Alt5 Sigma, a company promoted by the Trump sons, has plunged around 75 per cent as it deals with a growing number of legal problems.
Then there are the memecoins named after the President and his wife Melania, which have fallen around 90 per cent and 99 per cent respectively from their record highs back in January.
American Bitcoin, co-founded by Mr Eric Trump, is down 75 per cent after the big drop on Dec 2.
These moves have put a big dent in the huge piles of crypto wealth that the first family amassed earlier in the year. But they also carry a broader significance for both the digital asset industry and the President’s public image.
Mr Trump’s embrace helped boost a wide array of crypto tokens during the early months of his second term and turned the price of Bitcoin into a marker of his political success.
Now, though, what looked like a Trump premium has suddenly turned into a Trump drag, taking out one of the central pillars holding up crypto assets and offering an indication of just how quickly confidence in these speculative markets – and even in the President himself – can dissolve.

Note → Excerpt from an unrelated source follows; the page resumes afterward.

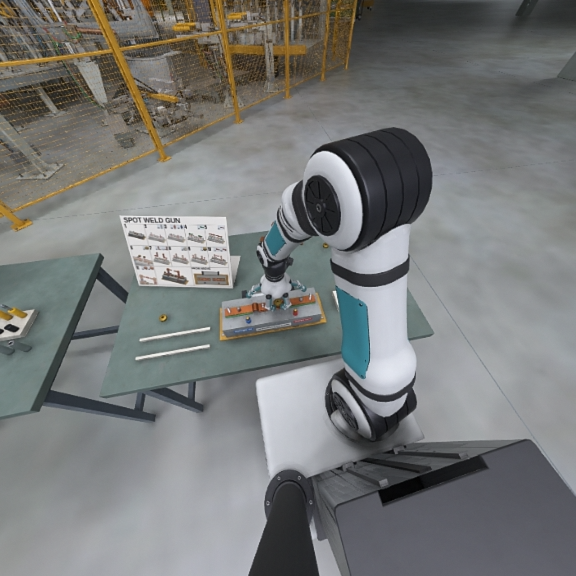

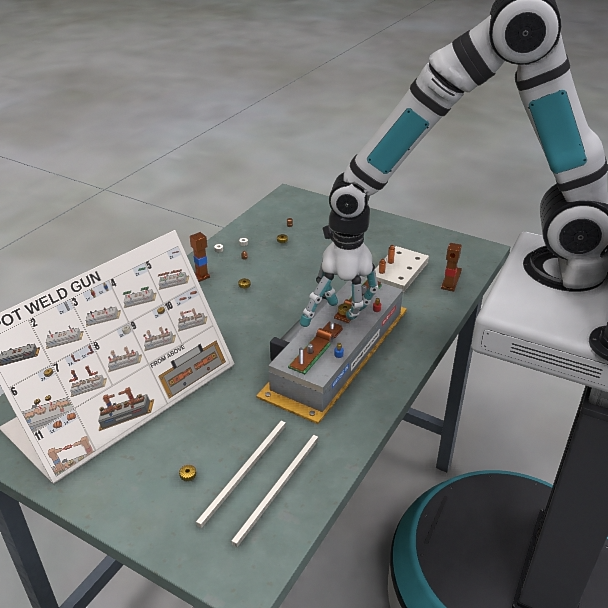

“The Trump presidency has been a double-edged sword for legitimacy,” said law professor Hilary Allen at American University’s Washington College of Law.
“Trump started launching his own crypto projects, many of which lost value very quickly. If the goal was to achieve legitimacy through the Trump family, that’s not helped.”
While the President has recently toned down his public promotion of crypto, Mr Eric Trump took to social media on Dec 2 to blame American Bitcoin’s bad performance on the end of a lock-up period for its shares, rather than any broader weakness.
“Our fundamentals are virtually unmatched,” he wrote on X. “I’m 100% committed to leading the industry.”
To be clear, the dramatic moves in the assets associated with the Trump family are hardly new for an industry that has been defined by its volatility. Digital tokens have experienced big drops in the past, before bouncing back.
On Dec 2, as American Bitcoin struggled, the original cryptocurrency had one of its best days in the last few weeks, rising around 6 per cent.
Earlier in 2025 though, it seemed like Mr Trump’s embrace of the technology might be enough to take digital tokens out of their endless cycle of boom and bust and turn them into a more reliable part of the financial system. If nothing else, many crypto believers figured that he would have enough power to ensure the success of the projects he cared about the most.
And for a while, the various cross-promotions seemed to be working. People looking to express their support for the President brought up Trump tokens and pushed up their value.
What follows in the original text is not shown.